Credit Risk Associate
As a member of Ramp's Risk Strategy & Operations team, you will leverage data to develop and optimize credit strategies.
Credit is one of Ramp's most consequential products. Every policy change affects how customers can grow their usage, and how responsibly Ramp scales up while managing risk. Credit Risk Strategy owns these tradeoffs end to end.
In this role, you will own or help build strategy across credit risk areas like credit limits, payment speed, and collections. You'll take ambiguous problems, get to the data, prototype the solution, and push the change with Product, Engineering, Data Science, Risk Operations, Finance, Customer Experience, and Compliance.
AI fluency is required. We use AI as a core pillar of our risk management stack, and you will be prototyping and managing related Agents and tools. You should already be using tools like Claude Code, Codex, or similar AI tools to write code, explore data, prototype apps, automate workflows, and check your own work.

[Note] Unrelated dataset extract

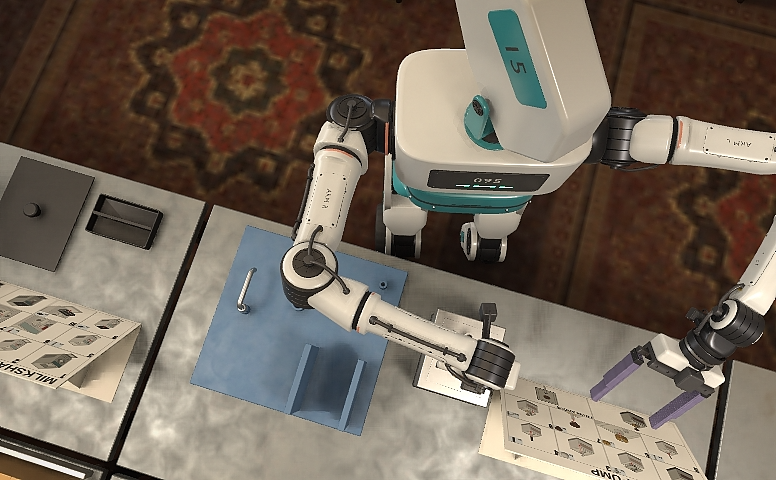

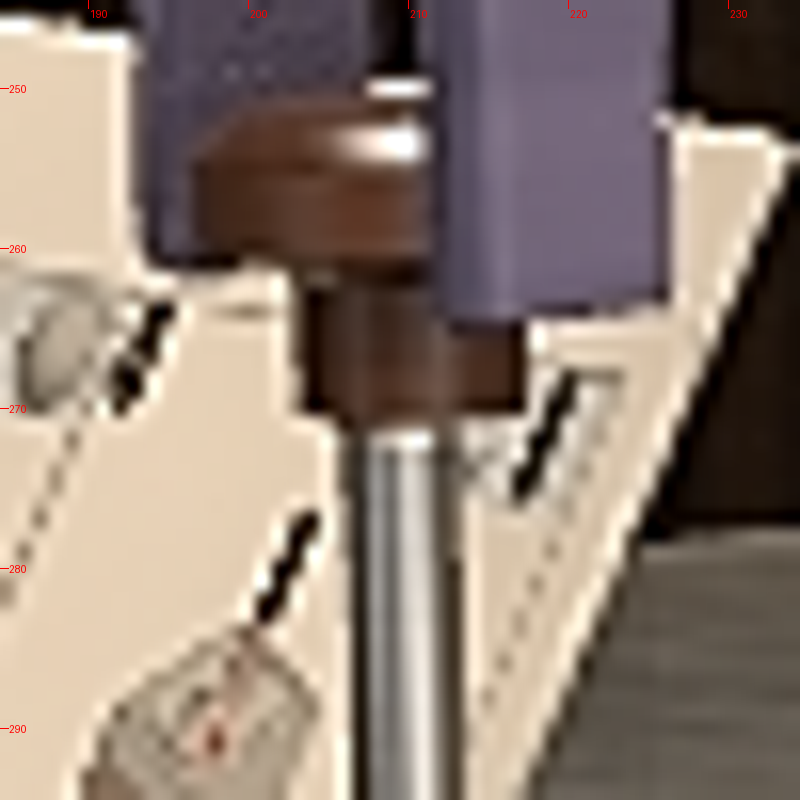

You do not need to be a software engineer, but you do need to use AI to ship something runnable or inspectable enough to test, improve, and hand off.
We are looking for builders with high agency and high urgency: people who prototype the workflow, not just write the recommendation for someone else to build.
What You'll Do
- Own credit risk strategy for areas like model prototyping, credit limits, payment speed, collections, etc.
- Use SQL, quantitative reasoning, and credit risk judgment to investigate patterns, size opportunities, define policy changes, and pressure-test recommendations.
- Build the first useful version when the workflow does not exist: a tool, app, dashboard, agent, notebook, QA loop, monitor, or decisioning process.
- Use AI tools every day to move faster on research, analysis, coding, synthesis, writing, verification, and follow-through.
- Build AI into credit risk workflows: feature exploration, policy monitoring, case review, exception handling, decision support, documentation, and human-in-the-loop QA.
- Investigate new data sources and model features; evaluate signal quality, coverage, failure modes, and how they would change credit decisions.
- Make ambiguous credit risk decisions within your surface area, balancing loss, customer experience, operational burden, growth, compliance, and risk-adjusted returns.
- Partner with Product, Engineering, Design, to execute and build the risk management infrastructure
What You Need
- Minimum 2 years of experience in credit risk management or quantitative strategy role
- Minimum 2 years of experience using SQL or Python for data retrieval and manipulations
- AI fluency you can demonstrate live: name the tools, show an artifact, explain a recent failure mode, and walk through how you verified the output before using it in a credit risk decision.
- Ownership in ambiguity: you define the question, get the data, make the call, communicate the tradeoffs, and drive follow-through without waiting for perfectly scoped work.
- Strong communication: you can compress a complex credit risk decision into a clear narrative that leadership and cross-functional partners can act on.
Nice-to-Haves
- Previous experience building credit risk in similar Card or expense management products
- Previous experience in high-growth startups or environments where the operating model changed quickly.
- Previous experience with Operations teams
Compensation
We are open to hiring at multiple levels for this role (Analyst, Associate, or Senior Associate). Level is determined during the interview process.
The expected base salary ranges are:
- Analyst: $108,000 to $148,000
- Associate: $140,000 to $192,000
- Senior Associate: $160,000 to $200,000
These ranges reflect base salary for New York City and do not include equity or benefits, both of which this role is eligible for.